La Edad Contemporánea se inicia en estas tierras con la invasión de las tropas napoleónicas, que pone sobre el tapete la crisis final del Antiguo Régimen en nuestro país. El conflicto bélico se inicia en nuestra tierra tras conocerse los sucesos de Madrid el 30 de mayo de 1.808, constituyéndose la Junta Provincial en Granada. que ante la ausencia de otro poder, asume la dirección política del Reino. A semejanza de esta Junta Provincial, según Magaña Visbal, se creó una junta de gobierno en la ciudad de Baza, que gobernaría esta ciudad y su tierra, compuesta por “individuos del Ayuntamiento el Abad y el Prior de la Iglesia Colegial y el Comandante de las Armas”. Sus primeras medidas estuvieron dirigidas a intentar frenar el avance francés con la incautación de todos los caudales pertenecientes a la Real Hacienda y el alistamiento de todos los varones entre 16 y 40 años, lo que se consigue por el momento tras la Batalla de Bailén. Pero a principios de 1.810 entran los franceses en el Reino de Granada, siendo nombrado el general Peyremont gobernador de los distritos de Baza Guadix y Almería. En este periodo la comarca de Baza sufrirá tanto la presión fiscal derivada de los gastos de guerra del ejercito invasor, como las numerosas escaramuzas bélicas desarrolladas en la zona, ya que esta región era paso obligado desde Granada a Almería y Murcia.

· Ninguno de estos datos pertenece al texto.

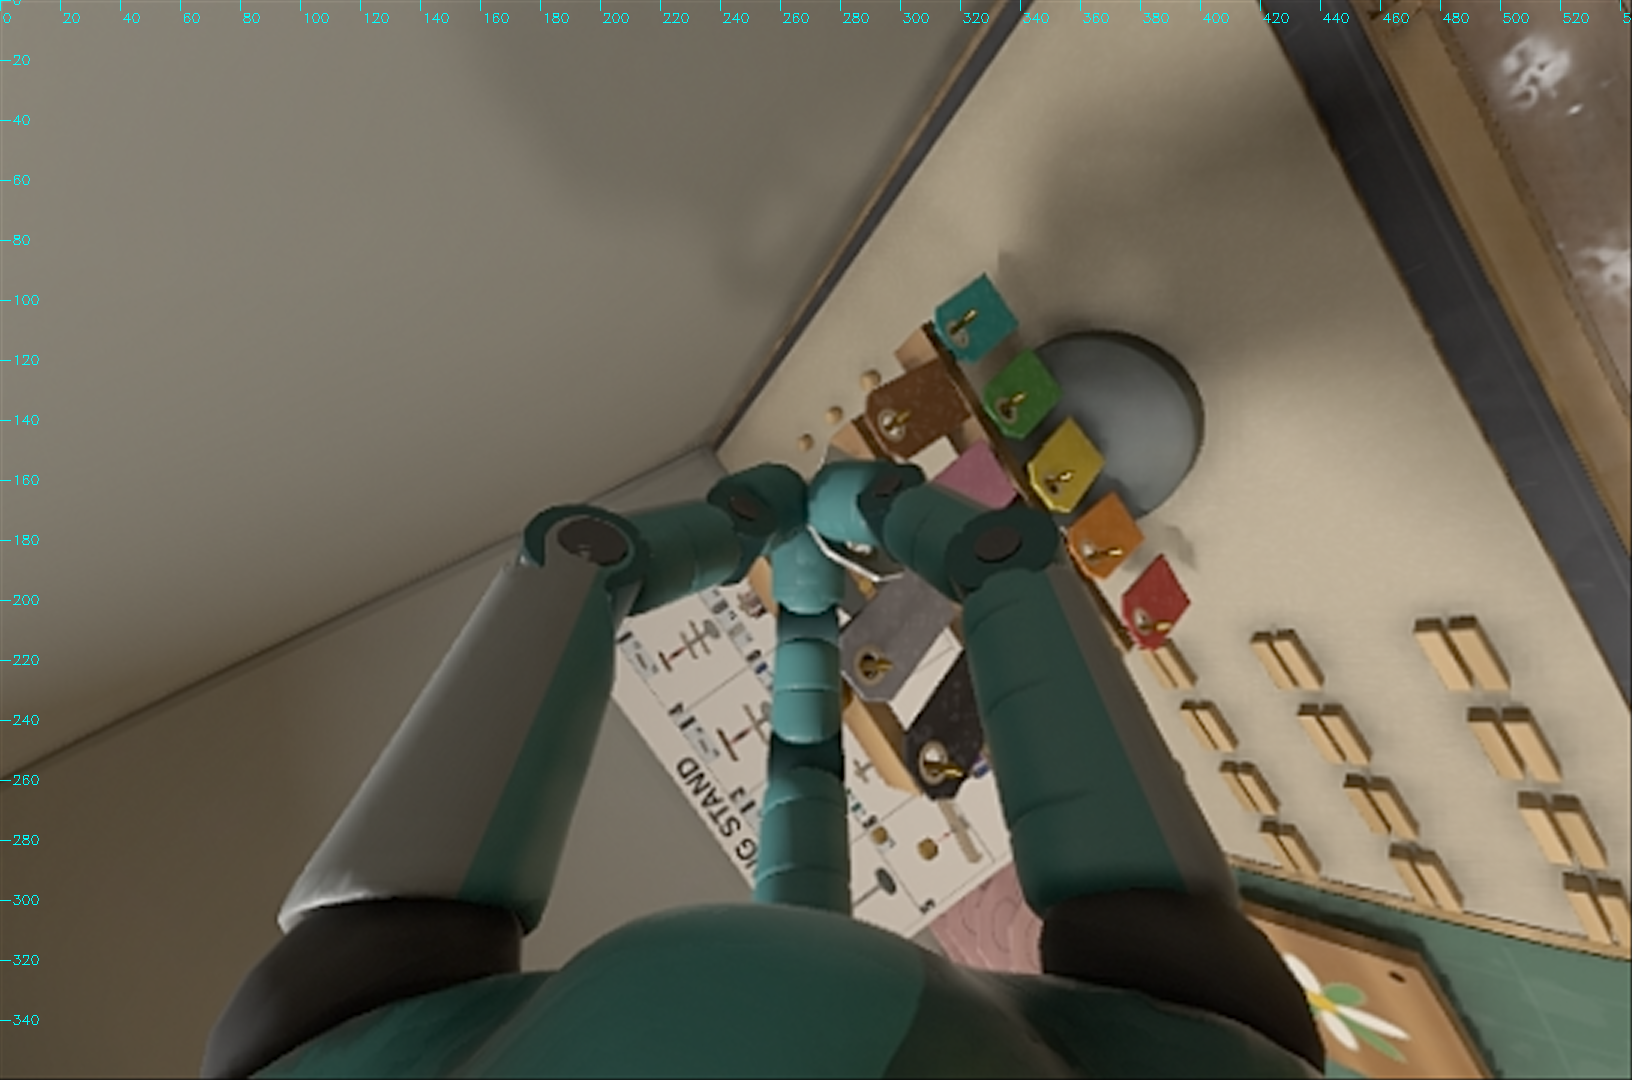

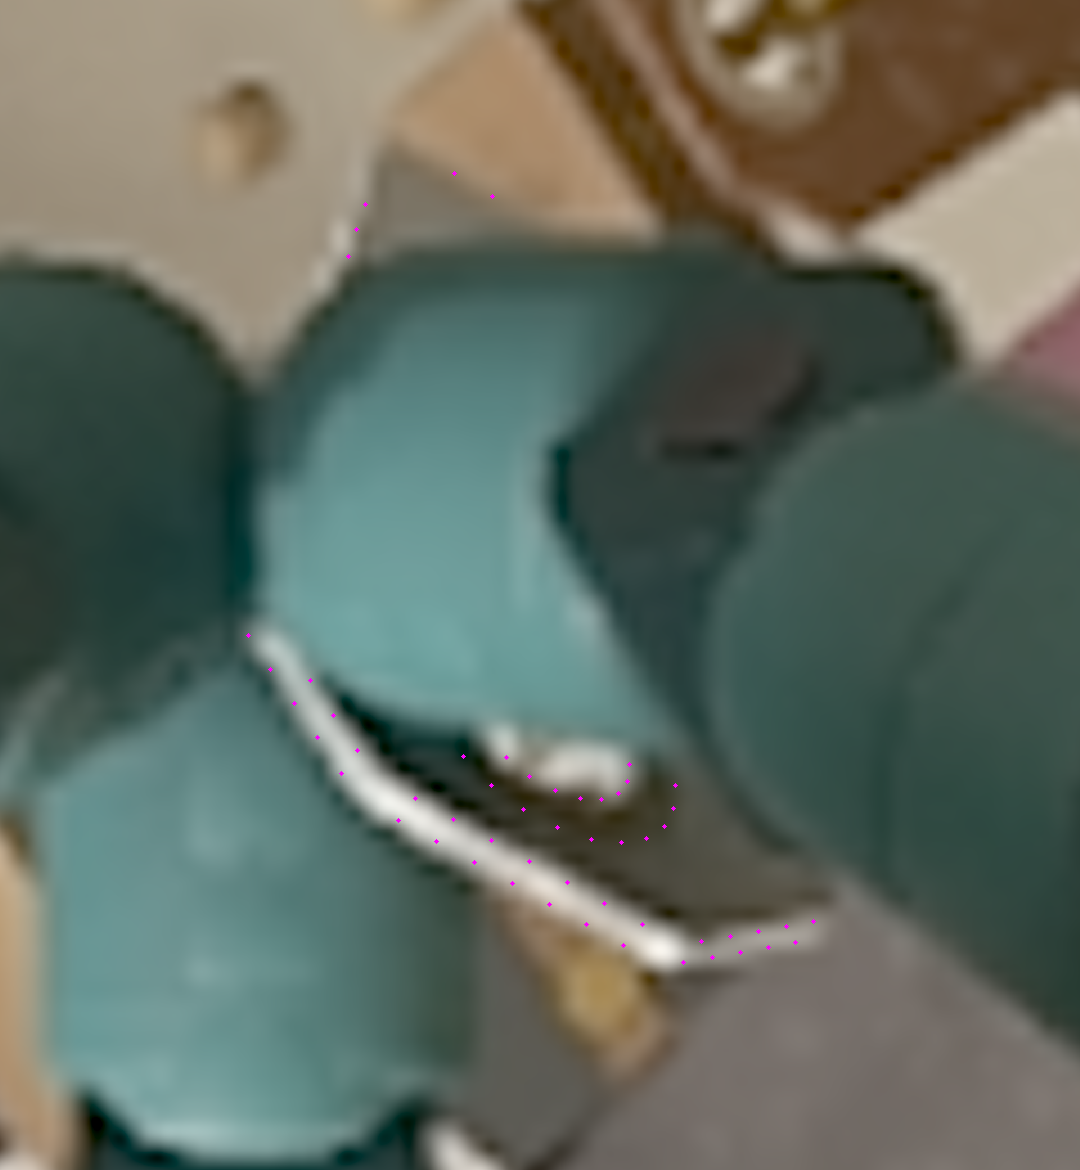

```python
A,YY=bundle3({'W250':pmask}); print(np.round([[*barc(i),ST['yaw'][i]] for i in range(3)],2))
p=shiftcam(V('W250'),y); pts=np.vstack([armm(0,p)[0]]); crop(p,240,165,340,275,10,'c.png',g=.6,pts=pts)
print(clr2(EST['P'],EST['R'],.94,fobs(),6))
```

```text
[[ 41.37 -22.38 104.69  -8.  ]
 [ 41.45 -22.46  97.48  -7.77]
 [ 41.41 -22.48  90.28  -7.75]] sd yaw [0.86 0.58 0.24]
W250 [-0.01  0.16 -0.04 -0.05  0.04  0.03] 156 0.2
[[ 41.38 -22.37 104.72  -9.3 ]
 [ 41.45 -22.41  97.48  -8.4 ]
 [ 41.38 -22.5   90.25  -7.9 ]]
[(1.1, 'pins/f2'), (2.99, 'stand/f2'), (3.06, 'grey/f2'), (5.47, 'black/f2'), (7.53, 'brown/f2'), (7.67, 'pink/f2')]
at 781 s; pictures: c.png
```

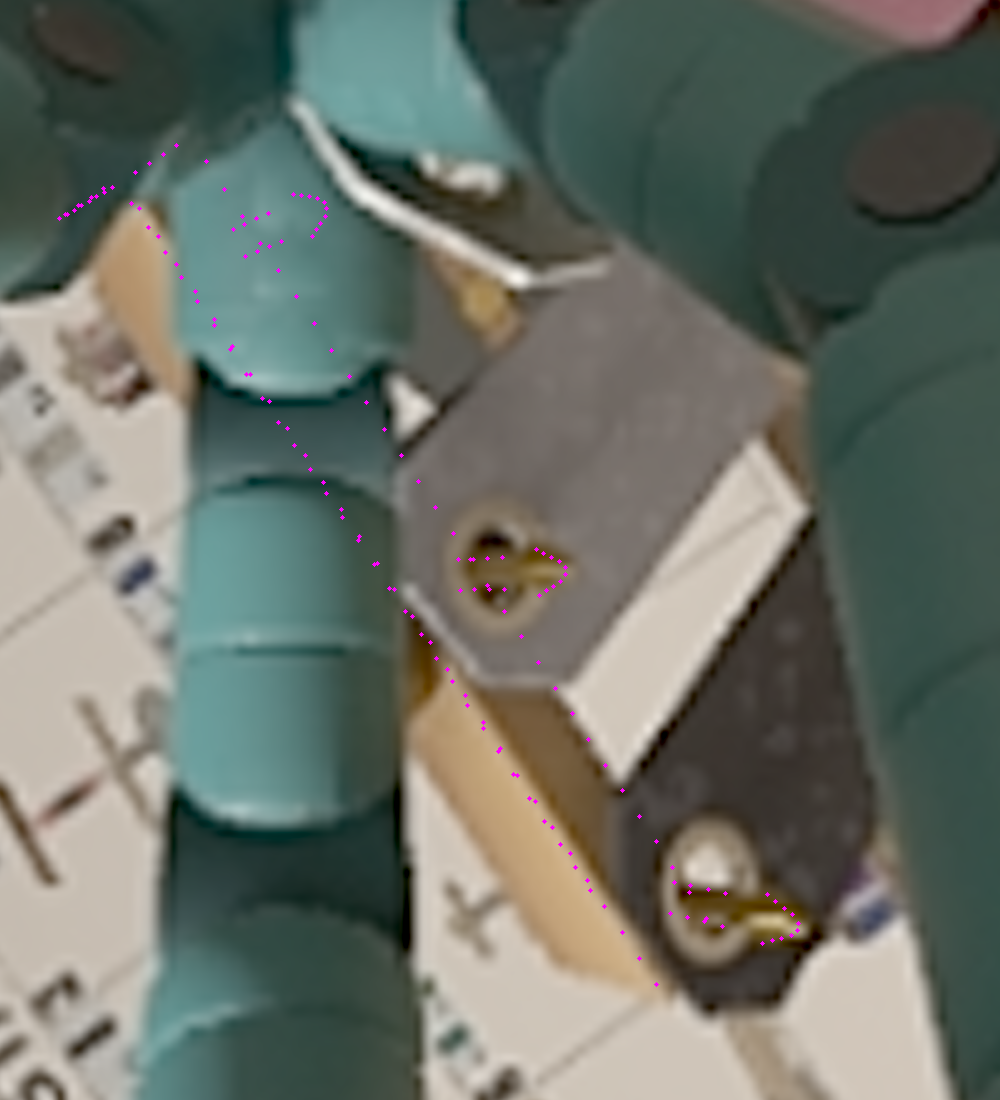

Otro de los hechos fundamentales de este siglo XIX es la desamortización de los bienes eclesiásticos y de propios y su incidencia sobre la estructura agraria. Según el profesor Gómez Oliver la comarca de Baza-Huéscar es una de las zonas en las que más bienes eclesiásticos y municipales se desamortizan, correspondiendo a Freila 6 fincas de secano con una extensión de 104 fanegas y lo celemines.

A mediados de este siglo, Madoz describe a Freila de la siguiente forma “Situada en el confín septentrional de la provincia, en la ladera de una pequeña rambla que forma su vega (...). Esta población se compone de cuevas pues solo tiene nueve casas y una en el campo, hallándose la casa consistorial y la cárcel en dos de las primeras”. Según esto, Freila sigue siendo un núcleo troglodítico en el que la vivienda construida era un tipo de hábitat marginal. Por otra parte, su población sigue ascendiendo de una manera clara, pasando de los aproximadamente cuatrocientos habitantes de 1.774 a los 890 habitantes, lo que significa que en menos de un siglo duplicó su población, crecimiento que creemos excesivo para la época, lo que puede deberse a que Madoz, incluya dentro de esta cifra a los habitantes de Bácor, cortijada que según este autor depende de Freila. A este respecto también aparecen nombrados una serie de cortijos (Valches Negral, Negratín y Nogueruela) y tres fuentes “de buenas aguas, la unas más delgada que las otras”.

En cuanto a la agricultura califica esta tierras como de “regular calidad”, aunque el agua no falta, ya que nos comenta que “el río Barbata, Guardal o Río Grande, pues con todos estos nombres se conoce, procedente de la Sierra de Castril, baña unas 300 fanegas de tierra, en dirección de NE a SO, llevando ya embebidas las aguas de los nombrados de Baza, Benamaurel y Guadaleíin”. Sus cultivos principales son centeno, cebada y patatas, aunque también se produce algo de maíz, aceite, vino y trigo. Otras actividades económicas son las derivadas de un molino harinero y una fábrica de salitres en “decadencia”.

En esta época existen en este término municipal dos caminos carreteros con importancia regional: el que desciende desde Úbeda y Baeza hasta Baza, y el que desde Baza desciende hasta Granada, siendo todos los demás locales.